As a co-sleeping family, I can tell you that my heart sunk to my toes the first time my son pulled away from me to be held in the arms of his father instead or the first time one of them fell and Daddy was able to make it better. Although I will admit that getting to say “not it” for dirty diapers was a nice change of pace. As my husband stepped in, we not only shared more of the beautiful moments, but the difficult ones too.
When I stopped blocking my husband, he stepped in and built stronger relationships with our boys. Over the next few years my husband came into own his role as a father with such clarity and dominance that I couldn’t shake it if I wanted to. I wouldn’t want to though, because it has given him and my children more than I ever could on my own. There are a lot of things I am not that my husband is, and there are many things he can’t be that I am.
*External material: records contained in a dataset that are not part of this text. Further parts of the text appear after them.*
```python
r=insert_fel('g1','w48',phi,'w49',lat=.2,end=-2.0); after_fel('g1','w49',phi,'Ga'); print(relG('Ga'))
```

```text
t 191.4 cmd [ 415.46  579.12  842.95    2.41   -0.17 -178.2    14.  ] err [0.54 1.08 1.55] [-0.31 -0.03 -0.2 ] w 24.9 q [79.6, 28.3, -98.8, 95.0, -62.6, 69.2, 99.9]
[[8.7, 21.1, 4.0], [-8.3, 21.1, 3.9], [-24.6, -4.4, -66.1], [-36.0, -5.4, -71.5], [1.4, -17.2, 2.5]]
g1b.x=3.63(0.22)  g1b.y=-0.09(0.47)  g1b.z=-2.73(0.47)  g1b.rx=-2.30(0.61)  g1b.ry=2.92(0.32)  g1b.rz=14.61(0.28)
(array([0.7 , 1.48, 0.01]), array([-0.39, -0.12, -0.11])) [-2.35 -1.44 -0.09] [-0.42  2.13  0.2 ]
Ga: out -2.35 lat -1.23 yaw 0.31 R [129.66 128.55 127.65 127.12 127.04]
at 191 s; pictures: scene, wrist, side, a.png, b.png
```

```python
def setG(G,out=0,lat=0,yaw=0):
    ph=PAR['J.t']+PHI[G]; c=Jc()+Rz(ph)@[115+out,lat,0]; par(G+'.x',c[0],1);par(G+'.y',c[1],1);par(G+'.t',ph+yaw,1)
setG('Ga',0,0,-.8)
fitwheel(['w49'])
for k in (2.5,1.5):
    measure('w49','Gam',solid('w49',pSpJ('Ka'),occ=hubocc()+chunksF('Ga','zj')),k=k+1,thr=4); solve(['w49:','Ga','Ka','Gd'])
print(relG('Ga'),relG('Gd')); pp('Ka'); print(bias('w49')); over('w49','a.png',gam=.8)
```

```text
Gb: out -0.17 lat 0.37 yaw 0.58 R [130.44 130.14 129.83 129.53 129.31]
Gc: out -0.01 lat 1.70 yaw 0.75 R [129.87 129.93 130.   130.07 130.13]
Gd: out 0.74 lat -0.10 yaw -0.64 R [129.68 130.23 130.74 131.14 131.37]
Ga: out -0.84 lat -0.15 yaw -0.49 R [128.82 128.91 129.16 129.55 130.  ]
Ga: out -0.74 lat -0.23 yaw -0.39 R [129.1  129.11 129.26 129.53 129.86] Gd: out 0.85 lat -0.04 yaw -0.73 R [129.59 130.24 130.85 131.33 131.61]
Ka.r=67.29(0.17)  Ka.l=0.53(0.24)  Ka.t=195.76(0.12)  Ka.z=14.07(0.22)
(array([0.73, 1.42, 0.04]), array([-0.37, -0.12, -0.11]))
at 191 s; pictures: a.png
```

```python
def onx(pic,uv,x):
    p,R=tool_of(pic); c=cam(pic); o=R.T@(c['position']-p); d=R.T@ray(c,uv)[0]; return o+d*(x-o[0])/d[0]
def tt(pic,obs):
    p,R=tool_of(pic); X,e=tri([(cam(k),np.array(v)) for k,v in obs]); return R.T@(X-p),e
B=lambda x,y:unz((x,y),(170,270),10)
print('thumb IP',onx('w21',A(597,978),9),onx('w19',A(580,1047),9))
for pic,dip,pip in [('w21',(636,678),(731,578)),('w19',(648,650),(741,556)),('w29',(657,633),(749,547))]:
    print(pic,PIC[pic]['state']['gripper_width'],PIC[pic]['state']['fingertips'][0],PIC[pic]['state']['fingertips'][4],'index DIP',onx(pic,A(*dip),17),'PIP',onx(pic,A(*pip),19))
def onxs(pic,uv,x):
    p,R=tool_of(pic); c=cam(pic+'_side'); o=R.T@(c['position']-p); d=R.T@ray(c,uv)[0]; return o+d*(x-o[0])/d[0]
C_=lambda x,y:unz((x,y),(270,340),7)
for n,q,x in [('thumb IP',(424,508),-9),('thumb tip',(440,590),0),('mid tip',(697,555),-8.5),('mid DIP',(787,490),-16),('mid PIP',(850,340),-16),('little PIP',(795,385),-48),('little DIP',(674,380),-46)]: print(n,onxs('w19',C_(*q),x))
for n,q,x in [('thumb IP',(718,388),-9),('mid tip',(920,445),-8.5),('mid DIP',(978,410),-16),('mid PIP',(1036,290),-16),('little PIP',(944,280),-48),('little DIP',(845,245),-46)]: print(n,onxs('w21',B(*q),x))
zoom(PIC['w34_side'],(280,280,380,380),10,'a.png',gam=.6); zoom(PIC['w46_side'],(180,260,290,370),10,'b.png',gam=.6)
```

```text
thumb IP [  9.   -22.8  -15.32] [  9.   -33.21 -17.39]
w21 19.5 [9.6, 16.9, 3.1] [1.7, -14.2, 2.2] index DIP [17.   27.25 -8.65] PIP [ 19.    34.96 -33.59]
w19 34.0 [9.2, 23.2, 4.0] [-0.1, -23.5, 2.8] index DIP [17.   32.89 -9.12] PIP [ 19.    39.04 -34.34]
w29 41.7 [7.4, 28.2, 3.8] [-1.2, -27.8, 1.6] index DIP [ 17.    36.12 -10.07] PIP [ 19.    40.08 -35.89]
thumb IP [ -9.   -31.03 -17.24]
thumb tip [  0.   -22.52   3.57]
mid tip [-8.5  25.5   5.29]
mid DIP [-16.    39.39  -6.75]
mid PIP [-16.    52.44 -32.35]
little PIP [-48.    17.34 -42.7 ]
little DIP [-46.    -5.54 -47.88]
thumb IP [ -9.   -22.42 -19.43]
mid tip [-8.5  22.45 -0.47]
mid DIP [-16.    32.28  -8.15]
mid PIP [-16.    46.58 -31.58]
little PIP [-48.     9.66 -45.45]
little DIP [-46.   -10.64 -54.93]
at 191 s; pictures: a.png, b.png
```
I no longer see him as my parenting supporter, but as my teammate. Here is a man prepared to love, protect, and care for our children with every cell in his body, and I was concerned that he might get them too riled up before bed, or give them a gummy bear before dinner, or answer a question ‘wrong’.
My youngest son is 4.5, preverbal, still in diapers and daily overcomes his challenges as a child diagnosed with regressive autism. I often share about his incredible improvements under chiropractic care and how it has eased his severe sensory sensitivities allowing him to live more comfortably in his own skin and enjoy his world. What I don’t often talk about is the daily challenges our family faces to support his needs, regulate our own emotions in handling these daily challenges, and live our lives to the fullest despite the restrictions and demands that have become a part of our daily living.
I can say with complete certainty that had I not acknowledged my husband’s role as a father with the increased respect and understanding of its importance, our family would not have pulled through my son’s initial diagnosis with the resilience, growth and love that we have.
There were days that I needed to tap out, and I just didn’t know how to be all that was needed. I don’t know what I would have done if there wasn’t someone there who knew exactly what to do.
My experience with co-parenting is that you should not wait until you need a co-parent to welcome one. Allow me to thank my husband who’s rocking this “Dad” thing and all the fathers out there who are aligning their desires with their children’s needs.